Why the Grateful Dead is Right

gratefuldeadI thought the brouhaha about the Grateful Dead’s misguided, not to mention technically impossible, attempt to remove all of their live show recordings from the internet had blown over in light of their change of heart.

Now I read a Thomas Hawk (who based on his jukebox posts listens to almost exactly the same sort of music I do) post where he quotes this post from Cory Doctorow at Boing Boing. Cory argues that the Dead’s change of heart is merely a smokescreen since the superior soundboard recordings will only stream (e.g., play over the web), but cannot be downloaded. Cory writes:

“Now the rightsholders want it both ways: they want to profit from the goodwill that fans retain for the band due to its generosity, but they want to revise that generosity downwards. They want to change the deal so that fans continue to do just as much evangelizing, spend just as much money on shows and shirts, but get less in return.”

I disagree. For one thing, goodwill is great, but is doesn’t pay the bills. The Dead have already given up tons of cash by making so many of their recordings freely available for so long. In addition, they can’t create any new product, since Jerry Garcia has shuffled off this mortal coil. The band has done more than any other organization in history to give its fans free music. Nowhere does it say that being progressive and consumer-centric requires you to give up all of your valuable possessions. If a restaurant feeds people for free for a while, but stops when its paying business slows, is that somehow worse than never giving away food in the first place? I think not.

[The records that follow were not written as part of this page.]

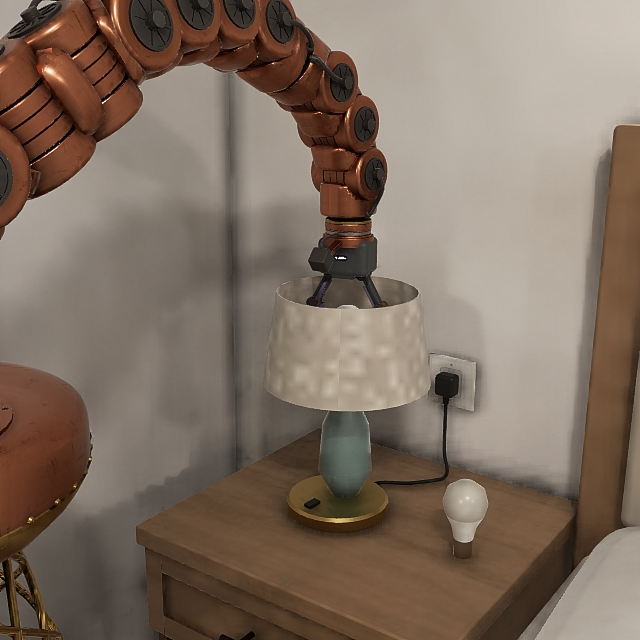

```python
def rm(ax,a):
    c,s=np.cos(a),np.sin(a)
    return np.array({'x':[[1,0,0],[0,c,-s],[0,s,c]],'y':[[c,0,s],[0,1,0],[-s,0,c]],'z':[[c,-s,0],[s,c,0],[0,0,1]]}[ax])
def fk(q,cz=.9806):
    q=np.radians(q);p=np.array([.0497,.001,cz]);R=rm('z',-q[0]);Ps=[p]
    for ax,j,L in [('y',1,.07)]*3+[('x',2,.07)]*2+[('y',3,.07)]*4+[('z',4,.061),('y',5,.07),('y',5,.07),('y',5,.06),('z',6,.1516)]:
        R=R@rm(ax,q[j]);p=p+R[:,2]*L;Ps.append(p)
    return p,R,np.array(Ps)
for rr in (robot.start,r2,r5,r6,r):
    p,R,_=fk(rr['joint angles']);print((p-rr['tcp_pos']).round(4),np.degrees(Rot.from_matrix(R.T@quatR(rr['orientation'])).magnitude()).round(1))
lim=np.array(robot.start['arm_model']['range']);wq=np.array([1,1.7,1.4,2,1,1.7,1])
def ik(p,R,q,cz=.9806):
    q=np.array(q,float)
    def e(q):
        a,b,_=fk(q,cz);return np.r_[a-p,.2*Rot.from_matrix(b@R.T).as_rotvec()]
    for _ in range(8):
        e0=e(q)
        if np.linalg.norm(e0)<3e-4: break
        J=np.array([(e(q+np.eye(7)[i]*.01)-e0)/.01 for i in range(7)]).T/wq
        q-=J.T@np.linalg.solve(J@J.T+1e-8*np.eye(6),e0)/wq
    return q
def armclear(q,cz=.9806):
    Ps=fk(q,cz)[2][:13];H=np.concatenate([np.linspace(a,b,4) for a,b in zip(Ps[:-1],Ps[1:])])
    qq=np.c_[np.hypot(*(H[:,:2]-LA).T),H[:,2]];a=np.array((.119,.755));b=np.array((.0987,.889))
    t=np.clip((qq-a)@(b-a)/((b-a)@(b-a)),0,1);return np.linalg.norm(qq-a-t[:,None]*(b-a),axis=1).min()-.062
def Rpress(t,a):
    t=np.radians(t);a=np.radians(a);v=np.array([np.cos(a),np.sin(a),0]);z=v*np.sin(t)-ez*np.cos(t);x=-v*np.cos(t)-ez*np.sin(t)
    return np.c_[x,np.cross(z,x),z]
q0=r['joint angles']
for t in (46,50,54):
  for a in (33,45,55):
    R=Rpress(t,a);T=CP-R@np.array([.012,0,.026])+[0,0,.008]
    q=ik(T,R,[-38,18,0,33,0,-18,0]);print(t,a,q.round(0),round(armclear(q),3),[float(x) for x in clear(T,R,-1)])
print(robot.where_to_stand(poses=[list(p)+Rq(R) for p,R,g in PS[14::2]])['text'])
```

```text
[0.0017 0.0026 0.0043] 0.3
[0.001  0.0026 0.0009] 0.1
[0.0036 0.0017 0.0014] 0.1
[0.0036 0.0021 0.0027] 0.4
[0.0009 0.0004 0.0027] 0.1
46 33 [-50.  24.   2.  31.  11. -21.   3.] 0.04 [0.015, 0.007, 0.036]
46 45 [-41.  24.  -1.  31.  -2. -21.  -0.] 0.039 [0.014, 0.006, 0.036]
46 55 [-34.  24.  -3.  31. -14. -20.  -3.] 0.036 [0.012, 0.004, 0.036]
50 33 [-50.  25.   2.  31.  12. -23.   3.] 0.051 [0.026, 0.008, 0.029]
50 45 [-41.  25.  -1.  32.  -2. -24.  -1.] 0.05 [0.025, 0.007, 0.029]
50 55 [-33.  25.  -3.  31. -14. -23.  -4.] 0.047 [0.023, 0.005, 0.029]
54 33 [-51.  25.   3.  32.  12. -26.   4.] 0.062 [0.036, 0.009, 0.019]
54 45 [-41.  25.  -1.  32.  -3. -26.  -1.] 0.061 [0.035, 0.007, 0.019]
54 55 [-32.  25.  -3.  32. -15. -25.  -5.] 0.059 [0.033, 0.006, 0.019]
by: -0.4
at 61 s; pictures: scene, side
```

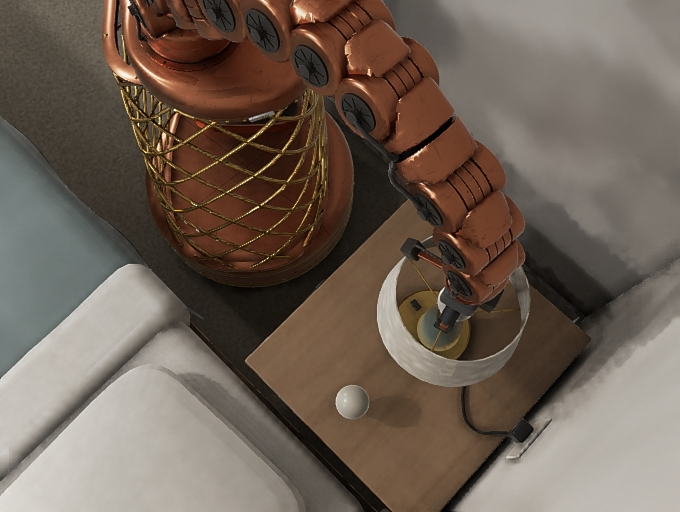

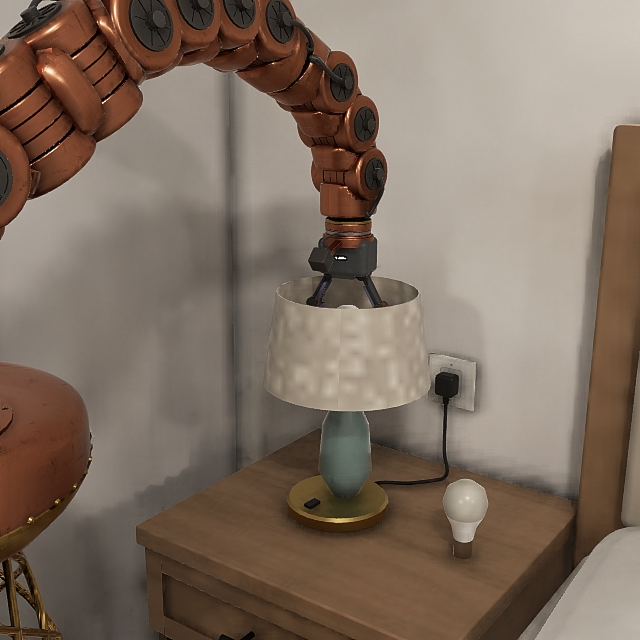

Cory supports his point by noting that the Dead control the copyright in the non-soundboard recordings every bit as much as they control the soundboard recordings. Perhaps they do (no legal analysis here- that’s not the point), but that just means the band has elected to give away some of its property but not all. If we want to start bashing bands for being mercenary and greedy, there are a lot of other bands we should target first. Moreover, a sense of entitlement will make other bands weary of taking similar progressive positions on audience recording, trading and downloading.

Then of course there’s Total Recorder and its brethren- but that’s also not the point.

I was all over the band when the news first came out. But I think the current plan is a fair compromise. Fair to us and fair to them. Remember, win-win or no deal.